Commencera en septembre prochain devant la Cour suprême une affaire qui devrait retenir l’attention dans le monde des affaires. Il s’agit du procès qu’intente le Groupe Currimjee, à travers CJ Investments, à Gérard Sanspeur, l’ex-Managing Director d’une de ses compagnies.
Les protagonistes de ce procès sont connus dans le monde des affaires. Le groupe Currimjee a plus de 120 ans d’existence à Maurice. Il a été le pionnier du téléphone cellulaire dans l’hémisphère sud, a représenté des compagnies aériennes, géré des agences de voyage, est actif dans le secteur audio visuel et vient de faire son entrée dans le domaine de la promotion immobilière. Pour sa part, Gérard Sanspeur est un professionnel respecté dans le monde des affaires, plus particulièrement dans les secteurs du management, du développement économique et du commerce régional. Il a, par ailleurs, exercé de hautes responsabilités à Maurice et à l’étranger, tant dans le secteur public que privé. Voici un résumé de l’affaire selon les documents soumis à la Cour par les deux parties.
En 2008, le Groupe Currimjee emploie Gérard Sanspeur comme Projet Leader du projet Plaisance Aero Ville qui devait être construit à proximité de l’aéroport SSR. Une année plus tard, le groupe décide de lancer un projet immobilier d’envergure un peu plus loin de l’aéroport, sur le littoral, le Cambuse Resort Village.
Le 30 décembre 2009, Gérard Sanspeur est nommé Managing Director du projet, dont la mise en place va connaître une série de retards. Les plans ne sont pas prêts, des autorisations ne sont pas obtenues, ce qui aurait poussé le plaignant à remercier Gérard Sanspeur dont il n’avait plus besoin des services en 2011. Au début de septembre de cette année, les deux parties trouvent un accord à l’amiable pour que Gérard Sanspeur quitte la compagnie le 31 octobre 2011. Mais le 19 septembre, M. Sanspeur écrit à celui qui est toujours son employeur pour lui dire qu’il avait le sentiment que la décision de le renvoyer avait été prise depuis le mois d’août et que de ce fait, cette décision n’était pas légale. Il ajoute que la décision de le renvoyer aurait été liée à un rapport environnemental qui interdit au groupe de bâtir son projet de village sur les dunes de sable de la plage de la Cambuse. Après une longue série d’échange de lettres et de documents, le groupe décide de traîner son ancien employé en Cour. Dans sa plainte, il qualifie son ex-cadre de « disgruntled ex-employee » qui aurait manifesté son intention de discréditer la compagnie, lui réclame la somme de Rs 10 millions et demande à la Cour de lui interdire de diffuser, directement ou indirectement, des informations confidentielles qui ont pu être en sa possession.
La stratégie de la défense semble être de mener la bataille sur le front de l’éthique et de la bonne gouvernance dont se réclame le Groupe Currimjee.
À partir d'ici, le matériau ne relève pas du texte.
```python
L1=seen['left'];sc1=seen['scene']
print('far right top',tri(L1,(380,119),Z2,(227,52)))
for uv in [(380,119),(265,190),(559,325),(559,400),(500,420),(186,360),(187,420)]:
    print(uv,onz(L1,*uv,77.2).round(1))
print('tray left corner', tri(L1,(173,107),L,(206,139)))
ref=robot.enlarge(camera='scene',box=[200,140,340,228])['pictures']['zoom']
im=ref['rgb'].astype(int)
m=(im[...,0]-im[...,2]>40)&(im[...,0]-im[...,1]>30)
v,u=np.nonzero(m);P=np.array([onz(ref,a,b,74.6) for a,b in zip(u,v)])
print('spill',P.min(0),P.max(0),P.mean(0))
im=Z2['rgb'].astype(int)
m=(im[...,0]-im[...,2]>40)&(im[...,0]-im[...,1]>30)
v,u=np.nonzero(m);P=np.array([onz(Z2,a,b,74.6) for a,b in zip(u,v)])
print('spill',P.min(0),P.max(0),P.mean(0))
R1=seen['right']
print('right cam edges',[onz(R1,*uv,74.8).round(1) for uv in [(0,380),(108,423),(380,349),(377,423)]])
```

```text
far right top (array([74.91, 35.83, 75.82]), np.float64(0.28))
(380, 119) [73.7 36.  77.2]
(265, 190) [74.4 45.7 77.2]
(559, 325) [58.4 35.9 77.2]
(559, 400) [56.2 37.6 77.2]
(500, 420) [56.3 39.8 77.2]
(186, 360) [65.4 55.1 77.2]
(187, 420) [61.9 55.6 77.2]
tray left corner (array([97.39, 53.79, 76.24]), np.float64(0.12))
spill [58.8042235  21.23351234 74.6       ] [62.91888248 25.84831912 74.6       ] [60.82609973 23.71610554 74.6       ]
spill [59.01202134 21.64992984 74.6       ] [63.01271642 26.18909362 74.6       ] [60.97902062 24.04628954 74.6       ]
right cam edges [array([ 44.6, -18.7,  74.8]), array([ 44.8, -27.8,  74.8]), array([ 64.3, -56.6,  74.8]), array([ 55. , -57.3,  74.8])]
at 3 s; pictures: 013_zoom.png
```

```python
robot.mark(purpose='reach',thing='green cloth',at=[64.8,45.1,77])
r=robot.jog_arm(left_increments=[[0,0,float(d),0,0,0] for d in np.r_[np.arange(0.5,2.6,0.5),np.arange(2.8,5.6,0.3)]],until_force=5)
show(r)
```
Parmi les questions posées par les hommes de loi du défenseur au plaignant, on note une série concernant un ex-président du conseil d’administration de la State Bank of Mauritius et aujourd’hui employé du Groupe Currimjee. Les avocats du plaignant veulent savoir si pendant qu’il était président de la SBM, il était également directeur d’une compagnie, a participé à des missions et à des négociations à Maurice et à l’étranger pour cette compagnie et s’il était rémunéré.